Flow tooling has moved on considerably whereby deeper insights stitched into the fabric of capability to extract, not just traditional flow records, but Metadata and logging-data that increases the ability of the flow record in providing greater granularity. Having the power of operation to effect better security efficacy through the infusion of essential data enables faster accurate detection of suspicious threats and anomalous behaviour.

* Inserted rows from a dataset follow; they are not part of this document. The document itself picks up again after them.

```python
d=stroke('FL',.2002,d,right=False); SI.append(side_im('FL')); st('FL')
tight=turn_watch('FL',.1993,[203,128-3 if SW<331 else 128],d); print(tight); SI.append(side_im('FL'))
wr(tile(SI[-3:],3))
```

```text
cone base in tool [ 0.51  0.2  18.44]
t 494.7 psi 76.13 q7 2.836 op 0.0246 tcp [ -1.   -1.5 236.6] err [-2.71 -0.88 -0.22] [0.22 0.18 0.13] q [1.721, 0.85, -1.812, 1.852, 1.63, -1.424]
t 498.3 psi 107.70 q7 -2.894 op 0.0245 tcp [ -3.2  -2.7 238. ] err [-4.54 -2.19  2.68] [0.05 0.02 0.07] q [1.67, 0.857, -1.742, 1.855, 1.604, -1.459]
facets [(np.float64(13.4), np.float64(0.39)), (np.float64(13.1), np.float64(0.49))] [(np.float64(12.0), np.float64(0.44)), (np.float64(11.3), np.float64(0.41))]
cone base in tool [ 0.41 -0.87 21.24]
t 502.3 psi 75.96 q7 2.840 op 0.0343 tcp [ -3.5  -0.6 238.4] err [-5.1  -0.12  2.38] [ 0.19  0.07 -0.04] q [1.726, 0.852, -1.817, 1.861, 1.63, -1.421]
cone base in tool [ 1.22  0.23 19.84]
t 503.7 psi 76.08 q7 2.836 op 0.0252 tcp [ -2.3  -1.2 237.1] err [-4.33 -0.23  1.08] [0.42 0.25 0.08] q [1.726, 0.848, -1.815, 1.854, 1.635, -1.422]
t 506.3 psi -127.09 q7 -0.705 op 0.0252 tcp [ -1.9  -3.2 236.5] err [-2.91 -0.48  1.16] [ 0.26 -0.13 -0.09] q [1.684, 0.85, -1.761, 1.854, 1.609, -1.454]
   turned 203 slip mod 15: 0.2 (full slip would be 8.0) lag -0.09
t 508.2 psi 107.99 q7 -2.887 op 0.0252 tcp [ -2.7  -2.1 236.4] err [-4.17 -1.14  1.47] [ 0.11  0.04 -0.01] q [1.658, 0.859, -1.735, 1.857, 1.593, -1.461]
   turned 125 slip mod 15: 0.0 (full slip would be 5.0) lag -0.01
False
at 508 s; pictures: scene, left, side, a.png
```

Without question, there are great security products available in the market that consider threats of unusual behaviour and with the advancement of artificial intelligence (AI) layered on top like a perfect icing on a beautifully engineered cake. The big BUT though is that, apart from costing an arm and a leg in licensing costs and professional services, they still don’t decipher the important signal of threat from the background noise of connectivity so by the time you think you’ve identified the signal of threat, the threat is no longer a threat… It’s a reality that’s in your network!
Utilising flow to track blacklisted addressing originating from your organisation, or malware calling home to command and control devices within your network yet being blocked by access controls (ACLs) hitting your routing entry points provides greater granularity of insight into how well your external facing security devices are protecting inbound anomalous traffic behaviour. Being able to track First-Packet-Response (FPR) from flow data will assist you in understanding the real response across the network, measuring DNS lookup response of every request across every NetFlow sender or visualising potential SYN attacks flooding your network due to misconfiguration causing system slow-down, or worst, mischievous scanning.
Visibility into bandwidth consumption of the top applications will allow you to plan real bandwidth requirements and profile your whitelisted addressing enabling you to tighten policies and filter and report on anomalies with higher efficiency and provide analytical insight feeds to dashboards that provide real-time external/internal systematic behaviour.